We’re not sick exactly, but it also seems that we’re not 100% well.  I think our GI flora (i.e., the normal population of “friendly” gut bacteria) got thrown out of whack back in late January and never got back on track.  The high-fiber foods that are good for GI health in healthy guts are currently not our friends.  We’ve been intentionally upping our yogurt intake, trying to reintroduce some good bacteria, but I’ve been at it for two weeks with little effect.

I found this study talking about cases of irritable bowel syndrome (IBS) that start after a gastrointestinal infection, and that kind-of sounds like what we’re dealing with.  I’m also looking at information on small intestine bacterial overgrowth.

I’m ready to go ahead and try a probiotic supplement (pill form, instead of just the yogurt) to get things back on track, because I’m really ready [for all three of us] to get off this grumpy stomach roller coaster.


  1. Monica says:

    GREAT POST! I particularly interested in your observation of diet and the lower than average rate of contract the stomach bug. I’ve wondered that myself. If the nutrients in a more plant-based diet are more absorbed in your tissues, is your immune system better to fight these sort of viruses?

    1. Melissa @ HerGreenLife says:

      Monica, certain plant-based foods act as prebiotics, or, essentially “food” for the probiotics and good bacteria. WebMD and Mayo Clinic mention some foods in particular as good sources of prebiotics: asparagus, Jerusalem artichokes, bananas, oatmeal, whole grains, onions, garlic and legumes.

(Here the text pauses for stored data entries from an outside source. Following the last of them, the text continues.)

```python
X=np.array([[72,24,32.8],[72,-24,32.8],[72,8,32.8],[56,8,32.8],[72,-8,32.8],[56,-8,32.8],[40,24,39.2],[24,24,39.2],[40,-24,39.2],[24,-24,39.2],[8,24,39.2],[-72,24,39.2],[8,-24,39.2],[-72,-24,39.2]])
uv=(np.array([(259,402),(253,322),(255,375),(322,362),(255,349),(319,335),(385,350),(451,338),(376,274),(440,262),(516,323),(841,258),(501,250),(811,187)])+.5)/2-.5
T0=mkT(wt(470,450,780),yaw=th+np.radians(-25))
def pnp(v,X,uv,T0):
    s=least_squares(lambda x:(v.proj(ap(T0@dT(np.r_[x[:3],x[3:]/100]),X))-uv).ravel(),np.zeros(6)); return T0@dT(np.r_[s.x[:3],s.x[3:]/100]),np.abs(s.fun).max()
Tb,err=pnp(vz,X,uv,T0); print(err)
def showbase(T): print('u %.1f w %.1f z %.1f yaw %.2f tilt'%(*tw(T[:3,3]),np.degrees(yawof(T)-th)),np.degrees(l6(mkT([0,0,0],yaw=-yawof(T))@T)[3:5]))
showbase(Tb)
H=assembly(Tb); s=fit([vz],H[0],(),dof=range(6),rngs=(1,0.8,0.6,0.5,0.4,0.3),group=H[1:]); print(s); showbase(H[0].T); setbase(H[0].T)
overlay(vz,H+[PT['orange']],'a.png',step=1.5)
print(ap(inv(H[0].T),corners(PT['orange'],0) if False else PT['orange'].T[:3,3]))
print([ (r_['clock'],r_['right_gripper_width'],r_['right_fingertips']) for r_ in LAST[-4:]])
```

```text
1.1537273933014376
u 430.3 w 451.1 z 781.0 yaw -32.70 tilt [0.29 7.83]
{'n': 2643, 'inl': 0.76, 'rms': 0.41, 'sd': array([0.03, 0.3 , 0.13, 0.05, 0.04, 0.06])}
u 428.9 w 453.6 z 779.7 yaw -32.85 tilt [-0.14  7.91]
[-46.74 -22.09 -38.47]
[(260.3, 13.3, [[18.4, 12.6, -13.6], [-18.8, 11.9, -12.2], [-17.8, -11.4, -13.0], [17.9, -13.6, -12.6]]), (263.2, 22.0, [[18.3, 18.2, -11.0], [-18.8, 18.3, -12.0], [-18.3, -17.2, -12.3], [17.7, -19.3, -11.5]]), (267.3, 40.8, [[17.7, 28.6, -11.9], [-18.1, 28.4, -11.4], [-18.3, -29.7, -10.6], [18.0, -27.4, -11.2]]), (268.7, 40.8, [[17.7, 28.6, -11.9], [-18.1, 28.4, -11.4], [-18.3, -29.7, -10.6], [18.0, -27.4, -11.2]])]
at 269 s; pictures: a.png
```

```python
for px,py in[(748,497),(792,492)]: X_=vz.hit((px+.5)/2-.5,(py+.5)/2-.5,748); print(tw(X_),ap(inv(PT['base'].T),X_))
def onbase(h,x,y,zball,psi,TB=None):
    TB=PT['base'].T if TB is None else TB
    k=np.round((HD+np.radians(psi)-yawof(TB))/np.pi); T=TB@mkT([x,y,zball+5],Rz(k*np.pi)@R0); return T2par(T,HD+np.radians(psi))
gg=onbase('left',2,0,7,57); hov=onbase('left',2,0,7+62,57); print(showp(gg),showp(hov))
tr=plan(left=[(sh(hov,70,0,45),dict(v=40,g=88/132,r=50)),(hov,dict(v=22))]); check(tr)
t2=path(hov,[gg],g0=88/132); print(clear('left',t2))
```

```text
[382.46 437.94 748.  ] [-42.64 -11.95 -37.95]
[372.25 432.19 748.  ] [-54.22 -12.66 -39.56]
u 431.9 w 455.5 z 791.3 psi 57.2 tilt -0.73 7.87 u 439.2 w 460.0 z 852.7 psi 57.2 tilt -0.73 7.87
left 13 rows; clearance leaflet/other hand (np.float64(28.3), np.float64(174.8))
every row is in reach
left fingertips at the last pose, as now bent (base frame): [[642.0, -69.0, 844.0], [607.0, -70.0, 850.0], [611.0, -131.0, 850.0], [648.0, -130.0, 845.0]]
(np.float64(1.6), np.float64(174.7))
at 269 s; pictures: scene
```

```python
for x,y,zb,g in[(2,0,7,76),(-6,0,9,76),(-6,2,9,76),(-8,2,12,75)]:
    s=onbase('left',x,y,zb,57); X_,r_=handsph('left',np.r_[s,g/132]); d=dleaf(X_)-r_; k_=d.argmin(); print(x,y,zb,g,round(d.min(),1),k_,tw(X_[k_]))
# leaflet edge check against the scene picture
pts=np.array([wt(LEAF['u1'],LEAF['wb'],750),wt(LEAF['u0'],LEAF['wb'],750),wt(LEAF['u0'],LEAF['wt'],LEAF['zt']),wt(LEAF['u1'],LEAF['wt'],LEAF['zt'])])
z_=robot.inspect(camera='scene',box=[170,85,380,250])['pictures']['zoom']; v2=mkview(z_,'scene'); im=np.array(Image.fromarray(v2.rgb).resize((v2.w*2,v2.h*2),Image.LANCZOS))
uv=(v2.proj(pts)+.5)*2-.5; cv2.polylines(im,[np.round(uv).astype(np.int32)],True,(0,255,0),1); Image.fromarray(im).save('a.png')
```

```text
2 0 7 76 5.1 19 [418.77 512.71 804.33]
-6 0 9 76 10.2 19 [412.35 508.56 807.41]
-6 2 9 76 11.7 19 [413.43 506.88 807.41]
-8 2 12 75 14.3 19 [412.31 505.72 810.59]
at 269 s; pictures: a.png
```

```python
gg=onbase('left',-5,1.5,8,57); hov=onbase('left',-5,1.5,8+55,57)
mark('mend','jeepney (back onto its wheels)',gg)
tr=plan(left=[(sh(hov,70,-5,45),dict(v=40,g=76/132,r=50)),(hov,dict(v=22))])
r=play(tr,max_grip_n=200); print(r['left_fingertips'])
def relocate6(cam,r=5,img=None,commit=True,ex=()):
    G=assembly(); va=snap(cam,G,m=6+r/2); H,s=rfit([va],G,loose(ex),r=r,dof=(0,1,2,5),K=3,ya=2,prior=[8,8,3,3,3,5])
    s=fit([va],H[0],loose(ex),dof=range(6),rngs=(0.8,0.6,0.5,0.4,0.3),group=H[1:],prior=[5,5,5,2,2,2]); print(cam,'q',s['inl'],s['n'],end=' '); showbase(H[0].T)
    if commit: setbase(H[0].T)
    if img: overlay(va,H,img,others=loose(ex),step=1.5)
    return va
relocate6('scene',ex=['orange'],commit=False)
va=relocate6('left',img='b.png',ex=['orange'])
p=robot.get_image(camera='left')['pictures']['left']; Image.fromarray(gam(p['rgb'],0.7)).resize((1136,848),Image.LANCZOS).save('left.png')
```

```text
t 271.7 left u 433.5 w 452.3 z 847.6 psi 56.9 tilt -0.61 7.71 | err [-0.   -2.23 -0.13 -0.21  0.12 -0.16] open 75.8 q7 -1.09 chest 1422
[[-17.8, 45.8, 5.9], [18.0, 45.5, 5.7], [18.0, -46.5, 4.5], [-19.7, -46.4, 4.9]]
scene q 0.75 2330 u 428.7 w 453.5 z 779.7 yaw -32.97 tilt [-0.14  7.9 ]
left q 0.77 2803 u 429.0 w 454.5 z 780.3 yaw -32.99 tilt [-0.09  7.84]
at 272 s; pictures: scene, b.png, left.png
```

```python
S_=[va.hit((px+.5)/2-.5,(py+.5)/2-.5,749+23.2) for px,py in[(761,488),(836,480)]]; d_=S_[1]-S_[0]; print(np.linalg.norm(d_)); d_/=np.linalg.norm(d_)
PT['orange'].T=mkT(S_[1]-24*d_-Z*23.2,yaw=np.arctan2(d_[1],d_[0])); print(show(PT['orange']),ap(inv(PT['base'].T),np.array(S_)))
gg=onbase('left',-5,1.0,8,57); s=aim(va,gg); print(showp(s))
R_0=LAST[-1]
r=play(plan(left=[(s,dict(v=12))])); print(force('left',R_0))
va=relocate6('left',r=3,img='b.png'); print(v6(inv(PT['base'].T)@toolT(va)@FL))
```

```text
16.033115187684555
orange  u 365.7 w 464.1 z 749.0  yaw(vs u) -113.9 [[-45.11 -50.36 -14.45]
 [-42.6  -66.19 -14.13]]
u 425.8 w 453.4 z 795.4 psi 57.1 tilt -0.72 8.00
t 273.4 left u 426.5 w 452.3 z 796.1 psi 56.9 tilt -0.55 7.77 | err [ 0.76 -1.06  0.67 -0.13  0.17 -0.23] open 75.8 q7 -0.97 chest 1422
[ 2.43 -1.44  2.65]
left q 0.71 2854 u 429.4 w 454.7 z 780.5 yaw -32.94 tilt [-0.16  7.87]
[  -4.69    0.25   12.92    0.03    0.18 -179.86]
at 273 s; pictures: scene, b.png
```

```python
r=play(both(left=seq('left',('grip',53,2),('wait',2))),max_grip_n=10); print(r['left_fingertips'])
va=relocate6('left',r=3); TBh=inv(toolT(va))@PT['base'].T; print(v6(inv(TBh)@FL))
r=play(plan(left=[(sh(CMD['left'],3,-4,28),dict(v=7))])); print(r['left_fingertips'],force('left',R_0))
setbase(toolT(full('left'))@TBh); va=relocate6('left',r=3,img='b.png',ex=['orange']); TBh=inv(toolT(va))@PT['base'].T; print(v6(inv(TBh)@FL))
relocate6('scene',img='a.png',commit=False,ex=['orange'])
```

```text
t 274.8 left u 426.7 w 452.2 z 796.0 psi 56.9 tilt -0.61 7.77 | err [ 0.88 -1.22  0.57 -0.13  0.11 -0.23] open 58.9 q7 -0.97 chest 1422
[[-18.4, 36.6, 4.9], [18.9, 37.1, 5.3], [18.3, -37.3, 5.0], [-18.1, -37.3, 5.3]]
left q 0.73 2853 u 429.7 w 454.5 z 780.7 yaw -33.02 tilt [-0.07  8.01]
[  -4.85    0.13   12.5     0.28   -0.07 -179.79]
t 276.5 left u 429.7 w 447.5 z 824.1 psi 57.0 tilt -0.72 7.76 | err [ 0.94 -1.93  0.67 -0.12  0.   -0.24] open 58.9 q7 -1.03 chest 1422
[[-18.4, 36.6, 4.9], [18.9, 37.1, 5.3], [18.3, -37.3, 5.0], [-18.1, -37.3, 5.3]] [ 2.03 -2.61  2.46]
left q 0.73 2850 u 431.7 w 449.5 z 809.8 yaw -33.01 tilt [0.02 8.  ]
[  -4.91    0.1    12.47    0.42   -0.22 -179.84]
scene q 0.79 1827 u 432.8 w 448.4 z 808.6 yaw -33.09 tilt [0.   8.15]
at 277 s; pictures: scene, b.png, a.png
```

      Our normal diet includes legumes (beans, lentils, etc.), whole grains, onions, and garlic. G and I also have oatmeal every day. We mostly eat asparagus when it’s in-season here, which is usually 4-5 weeks in May and early June. I LOVE bananas (toast with peanut butter and banana slices is one of my favorite things), but usually avoid them because as a tropical fruit, their carbon footprint is pretty high. I’ve been buying them recently because they’re a good “stomach rest” food, but I didn’t know about the prebiotic benefits — looks like I have an excuse to buy more 🙂

  2. Green Girl says:

    Grains cause many people major GI stress, myself included, like IBS and leaky gut. I used to get that ‘full’ feeling that you described all the time and I got rid of so much bloating and gas by giving up grains. Most of my carb cravings are now satisfied from potatoes, quinoa, fruit and some beans. I find that ground flaxseeds make a good substitute to oatmeal. Legumes and nuts can also be hard on the gut, but soaking and sprouting can help alleviate these symptoms. Lentils are easier to digest than legumes. I suggest reading a few books on the Paleo diet. Even if you don’t eat meat, 90% of the suggestions can be applied. You can also google “paleo vegan” or ‘pegan’. Even Joel Furhman in Eat to Live (vegan diet) puts grains low on the list of nutrient dense foods, so there shouldn’t be much concern about eliminating them. The Paleo diet is centered around organic, locally sourced, and sustainable farming methods, instead of monoculture type foods, with the biggest emphasis on vegetables, so a very green, healthy diet. A friend of mine caught a nasty parasite and even though she has been treated, she can now only eat this way otherwise she continues to get very sick. Good luck.